Publicly listed gas infrastructure company and power producer APA Group has – in just a few hours of presentations to analysts – highlighted the impossible dilemma facing the Australian gas industry: how to do well for the future. while his own research shows his current strategy is stuffed if the world takes climate action seriously.

APA made a double announcement on Wednesday, releasing its annual results and its new climate plan, which outlined how it was heading towards “net zero” by 2050, and that it intended to buy only 100% renewable energy from 2023.

The thrust of his argument was this: gas has a vital role to play in Australia’s transition to renewable energy. But his detailed assessment of what a 1.5C climate scenario looked like painted a completely different picture. Gas, at best, is a short-term option, which must surely challenge its plan to invest billions in new infrastructure.

Rob Wheals, the CEO who announced his resignation earlier this week, described gas as the “ally” and “companion” of renewables.

“Gas is the ally of renewables and will support the addition of all intermittent power sources,” he said in a briefing to analysts. “Put simply, gas production is the key ingredient to helping Australia accelerate the energy transition.”

Wheals says this supports the push for more gas production in huge “boundary basins” in northern Australia and the infrastructure to connect it.

APA is already investing in many gas pipeline additions and extensions to the current gas network in NSW and Victoria, but its own climate report, which boasts of a targeted 30% reduction in emissions by 2030 as part of of its efforts to limit global warming, questions the wisdom of this.

First, there is the question of how much gas will be needed in the mainline. Wheals noted that AEMO’s integrated system plan assumes a nine-fold increase in utility-scale renewables and a three-fold increase in storage, but only a 20% increase in gas capacity.

And it’s important to note that this is gas capacity, not production. The amount of gas flared is likely to be considerably less as gas production will only be used as a peaking plant to fill gaps, even at the Diamantina gas generator in Mt Isa, where the company is also building the 88 MW Mica Creek solar farm. . .

As APA notes elsewhere, it all depends on the climatic outcome.
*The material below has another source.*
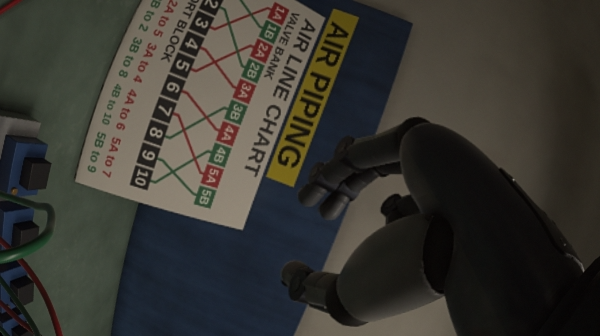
In a 1.5° scenario, he indicates in his presentation, “base load must be provided by renewables (solar, wind), supported by storage technologies with a limited role for gas firming”.
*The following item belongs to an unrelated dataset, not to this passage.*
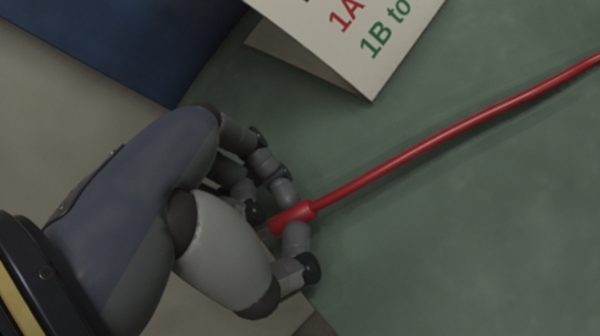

As for gas demand itself, he notes: “Domestic gas demand will fall rapidly (down about 40% by 2040), driven by falling residential and commercial demand, with GPG declining in reason for switching to renewable energy”.

And it’s not much better on the global front in the 1.5°C scenario: “LNG prices are stifled due to weak global demand,” he says. “Lower LNG export volumes from 2030.”
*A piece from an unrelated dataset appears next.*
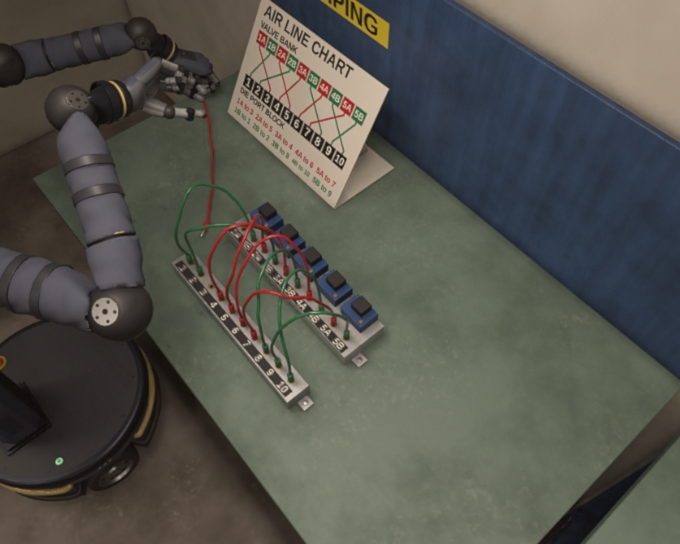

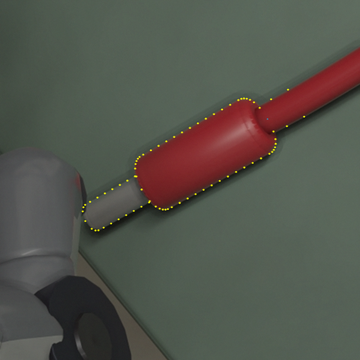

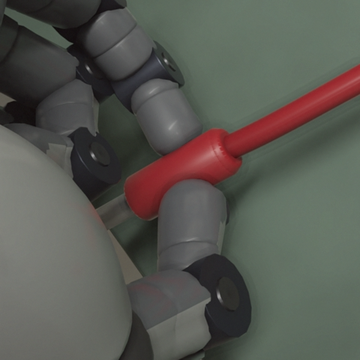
This is in APA’s own words, hardly a ringing endorsement to invest billions in assets that are expected to have decades-long lifespans, but it continues to drive gas infrastructure investment forward because, according to Wheals, they cannot know where the climate outcome is going. to finish.

If the gas industry is successful, it certainly won’t be 1.5°C.

Here are some other interesting graphs from the APA’s Climate Report.

The first comes from their own climate commitments.

The commitment to 100% renewable electricity sounds grand, but is limited to business needs, so it won’t be much in practice and only represents 10% of their 30% emissions reduction target for 2030 .

Another 10-20% comes from electricity used to compress gas for pipelines, and another 30-40% from detecting and managing methane leaks. You might have thought they already did.

The remaining 35-45% comes from “opportunities yet to be assessed” – which seems a bit low for a detailed climate study and a modest goal, and the inevitable “offsets”.

Due to its mix of gas generation and 460MW of renewables (it owns the Darling Downs solar farm in Queensland and the Emu Downs and Badingarra wind and solar farms in Western Australia), it has an emissions intensity relatively low (see table above).

This seems to suggest he won’t be able to do much more. The graph above right shows the global grid catching up to it by 2030. ABS emissions decline from there, but it would have been interesting to extend the AEMO gradual change scenario until 2030.

Wheals conceded later in the presentation that the company would need about six more solar farms at Mica Creek (the 88 MW facility it is building in the Mt Isa grid), to reduce its emissions. But it wasn’t clear if it was a blueprint or just a description of the task at hand.

As for the future health of some of its assets, it is clear that they look better in a 2°C scenario than in a 1.5°C scenario.

This graph shows that the Diamantina gas generator is experiencing problems by 2030 and that clouds are starting to form over the main Moomba Sydney pipeline around this time as well.

And, given the growing push for electrification and increased monitoring of methane leaks, it seems less clear that the future of gas infrastructure is as big as the industry claims – unless, of course. , that they are protected by a regulatory decree, in which the consumer and the taxpayer can foot the bill.